Outswimming the Bulklinkers

I was speaking in consultation with a colleague today, and while going over the ideas for a new website I noticed a particular emphasis on the site design. I realized it had been so long since I had heard anyone fret about using a public template, or develop using overly customized code, or even properly launch conjunction sites, I was moved to mention it aloud.

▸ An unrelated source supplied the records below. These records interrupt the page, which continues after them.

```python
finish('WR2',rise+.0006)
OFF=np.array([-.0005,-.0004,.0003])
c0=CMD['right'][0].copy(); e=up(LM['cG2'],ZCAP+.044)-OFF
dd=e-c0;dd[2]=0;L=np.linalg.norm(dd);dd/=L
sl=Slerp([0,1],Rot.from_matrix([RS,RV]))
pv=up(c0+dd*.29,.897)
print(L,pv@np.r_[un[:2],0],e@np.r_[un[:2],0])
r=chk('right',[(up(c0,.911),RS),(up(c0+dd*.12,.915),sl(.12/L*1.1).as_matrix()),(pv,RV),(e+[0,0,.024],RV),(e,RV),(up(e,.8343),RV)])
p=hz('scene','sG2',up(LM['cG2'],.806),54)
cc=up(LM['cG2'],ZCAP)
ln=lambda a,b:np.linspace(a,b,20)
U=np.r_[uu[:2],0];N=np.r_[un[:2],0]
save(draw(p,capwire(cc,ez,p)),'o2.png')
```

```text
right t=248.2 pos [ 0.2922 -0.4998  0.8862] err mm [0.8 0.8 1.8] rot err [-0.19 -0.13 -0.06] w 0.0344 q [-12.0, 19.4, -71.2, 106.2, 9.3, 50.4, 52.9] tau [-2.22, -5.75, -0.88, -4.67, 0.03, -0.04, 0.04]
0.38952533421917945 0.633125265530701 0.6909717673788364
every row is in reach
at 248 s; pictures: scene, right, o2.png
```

It seems obvious to me by now that the whole dimension to designing a website has almost vanished as an aesthetic art and been wholly replaced by the architectural need to build an SEO capable site first and foremost. The site plan Google submission, the DMOZ listing, and the bots traveling over the site every day has become an outsize priority for every site.

Webmasters can see how link building, paid link exchanges and article submission have taken over the web. They can see this especially well when administrate the polyglot mixture if spam comments that flood the WordPress that are neither relevant nor grammatically formed into real sentences. The mechanized manual submission software many non-English speakers are using has a lot to answer for.

Bulklinking is the new sport of domainer kings. The bulk of a domain’s launch expenses and the main thrust of its establishment on the Internet frontier is a loud neon sign proclaiming its existence. Being able to seed your link in as many directories as possible has long been an SEO goal, but one of questionable theoretical relevance. i recognise this as afact of current web site commerce and many others do too.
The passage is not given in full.